Wednesday, July 6, 2011

An Elegy For The Bad Girl In The Family

One of my cousins, whom I shall call “Xenia” (the warrior princess), is the black sheep in her family, just as I am the black sheep in mine. As I confessed several months ago on this blog, I spent a night in jail and a day in court as a youngster, but Xenia has done better (or worse) than that. Much worse, in fact.

Xenia’s life has been a tragedy. She was the youngest child of older parents and probably never got the love or attention she needed. By the time she was twelve, she was getting drunk with her friends. By the time she was in her twenties, she was a party girl and an alcoholic.

(I even met her in a bar during my pub-crawling days – and I’m almost ashamed to admit that I didn’t know who she was at first, and tried to pick her up before I recognized her as kin and recoiled from my mistake. Yes. An embarrassment not nearly on the level of Ryan O’Neal cluelessly attempting to “game” his own daughter, Tatum, at Farrah Fawcett’s funeral – but bad enough.)

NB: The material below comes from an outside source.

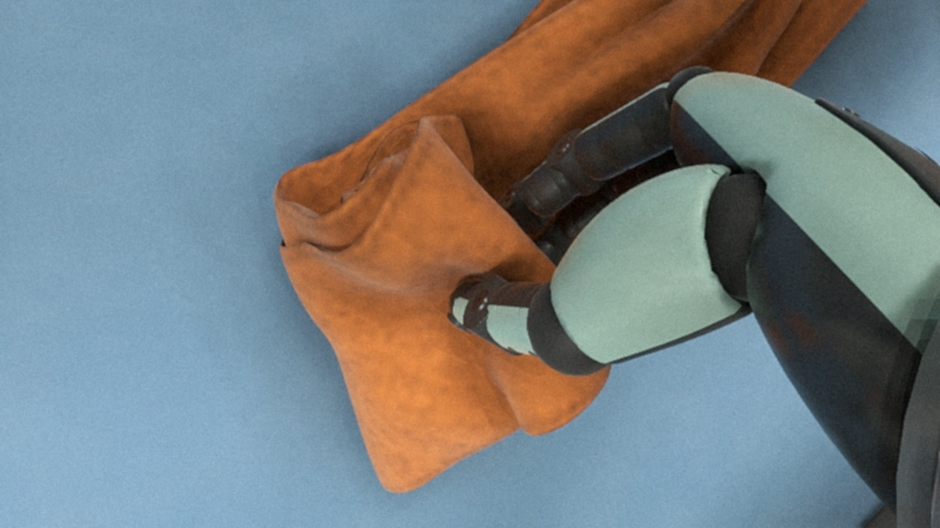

By the time Xenia was in her thirties, she’d had a child out of wedlock. A few years later, she lost her driver’s license after a series of DUI arrests. Not to be deterred by the state of Massachusetts, she continued to drive – only to be arrested on a DUI without a license and sentenced to six months in prison. I don’t know if she served the whole term, but after she got out she was arrested again for beating up her social worker – a male social worker with whom she was having an affair – and sentenced to a month in the county jail. Years later, she is – miraculously – still alive. She may or may not be clean and sober, but she still breathes.

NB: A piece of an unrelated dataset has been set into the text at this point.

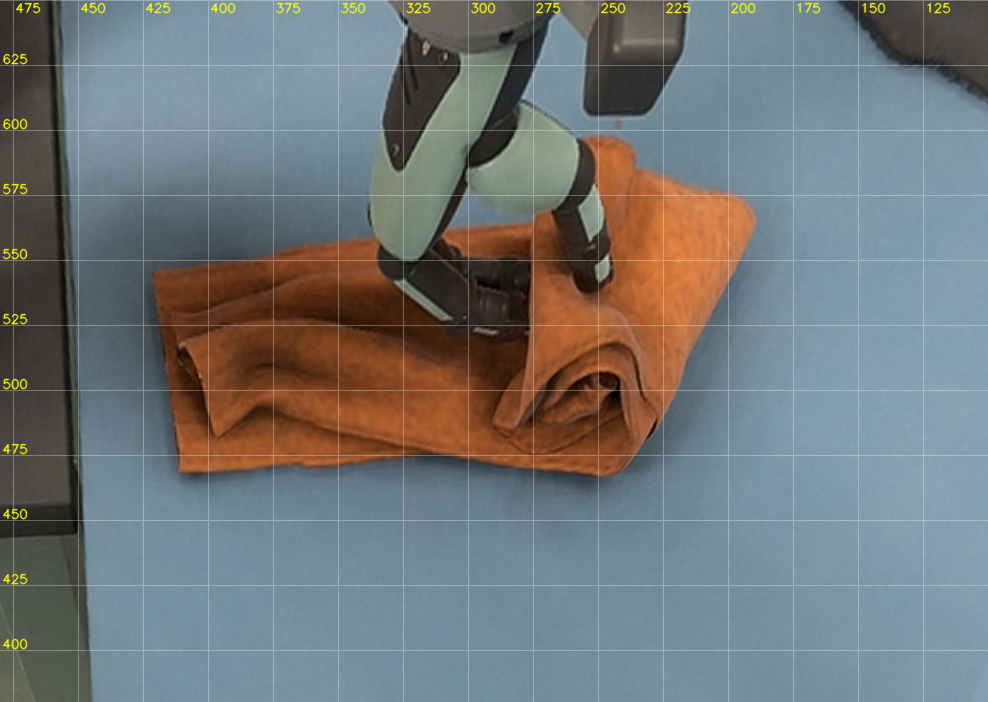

I was never ashamed of her exploits or embarrassed by her awkwardness at family gatherings. I never shunned her or condemned her. The worse thing I did, contrary rascal that I am, was to take perverse pride in her bad girl status. That may have been worse than condemning her, but – hell – her rebellious ways made her damned interesting in the context of my family’s stifling lace-curtain snootiness. But the fact remains that her mother is now dead, she has no husband, her only child has not grown up with her, and now she is alone. Sin and bad luck are different things, and there are scoundrels that prosper while good people fail, but sinners who are not lucky should not be considered the worse because of it.